Ma le ruspe, che sbancano per tirar su rovine postindustriali, trovano qualcosa di antico, la più grande città etrusca mai scoperta: una promessa per il futuro, per il rilancio della città di Prato verso una diversificazione dello sviluppo economico neanche tanto originale: il turismo, agevolato da quello satellite della vicina Firenze. Anche un bambino ci arriverebbe, meno i pratesi e le loro amministrazioni pubbliche. Gli scavi si fermano nel 2006, l'area resta incustodita e mal recintata, i lavori di regimentazione idraulica si commentano da soli con queste fotografie. All'inizio del 2011 la soprintendenza pubblica le foto dei reperti rinvenuti nella domus e mai esposti. Non è un "tesoro" da poco: vasellame pregiato, antefisse tutto perfettamente conservato, probabilmente a seguito di un'esondazione dei fiumi Marina e Bisenzio che hanno sepolto nel fango. Sembra più conveniente ricoprire tutto e lasciare ai posteri (e ai tombaroli) l'onere del recupero. Finiti i soldi? Non proprio, ci sono, o dovrebbero esserci, 500mila euro di cofinanziamento da Regione e Provincia destinati al sito che l'amministrazione non riesce a spendere, neanche per uno straccio di segnaletica sull'esistenza del sito. Altri fondi dovrebbero venire dalla Fondazione Cassa Di Risparmio di Prato per la ripresa degli scavi secondo un accordo già siglato.

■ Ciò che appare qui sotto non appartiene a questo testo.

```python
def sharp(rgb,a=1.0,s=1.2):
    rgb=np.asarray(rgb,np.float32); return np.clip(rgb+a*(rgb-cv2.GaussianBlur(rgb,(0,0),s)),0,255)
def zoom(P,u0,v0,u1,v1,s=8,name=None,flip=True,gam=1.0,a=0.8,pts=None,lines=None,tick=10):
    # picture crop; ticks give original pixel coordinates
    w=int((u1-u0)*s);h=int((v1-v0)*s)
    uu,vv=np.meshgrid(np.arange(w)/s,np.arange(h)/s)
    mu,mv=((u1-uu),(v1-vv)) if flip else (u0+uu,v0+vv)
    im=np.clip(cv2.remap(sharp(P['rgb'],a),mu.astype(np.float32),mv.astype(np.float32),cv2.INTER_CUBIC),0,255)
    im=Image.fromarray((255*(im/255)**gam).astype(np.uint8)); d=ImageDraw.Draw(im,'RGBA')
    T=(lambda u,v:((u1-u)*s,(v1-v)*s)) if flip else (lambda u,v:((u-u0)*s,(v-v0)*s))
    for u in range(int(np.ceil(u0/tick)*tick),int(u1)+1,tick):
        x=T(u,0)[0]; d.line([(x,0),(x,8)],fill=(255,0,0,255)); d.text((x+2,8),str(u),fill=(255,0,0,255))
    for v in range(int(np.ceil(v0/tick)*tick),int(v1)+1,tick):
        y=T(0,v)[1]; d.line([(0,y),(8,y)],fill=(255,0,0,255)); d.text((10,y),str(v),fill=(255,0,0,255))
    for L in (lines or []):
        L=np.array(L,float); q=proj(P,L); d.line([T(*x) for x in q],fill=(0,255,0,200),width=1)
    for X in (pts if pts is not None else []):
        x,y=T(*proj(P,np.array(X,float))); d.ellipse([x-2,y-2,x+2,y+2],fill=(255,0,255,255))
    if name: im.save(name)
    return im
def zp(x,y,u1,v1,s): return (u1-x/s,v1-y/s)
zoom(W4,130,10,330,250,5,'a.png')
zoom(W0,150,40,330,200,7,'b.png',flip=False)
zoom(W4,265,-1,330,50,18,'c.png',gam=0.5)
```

Non manca l'indignazione di molti cittadini, come le ripetute denunce e iniziative della regista e attrice teatrale Mainla Ermini dal suo blog: Primavera di Prato e nei suoi spettacoli teatrali. O le perplessità sulle scelte di destinazione dei fondi dell'architetto Giuseppe Centauro, membro del comitato scientifico cittadino. Il tempo passa e gli scavi non riprendono, nè la manutenzione del sito, nè uno spazio museale dove esporre i reperti. E' uno scandalo, quindi meglio non parlarne, non promuovere iniziative, lasciare tutto com'è: sito e informazione pubblica. Si dibatte su come risolvere le magagne finanziarie della società Interporto, in rosso ma con ovviamente un solido patrimonio immobiliare.

Ma in città un po' se ne parla. Molti pratesi hanno provato inutilmente ad affacciarsi alla recinzione in fondo alla pista ciclabile, incautamente spinta troppo vicino al sito. Speriamo almeno che alle prossime elezioni siano buoni a chiederne conto ai politici cui delegheranno l'amministrazione della cosa pubblica.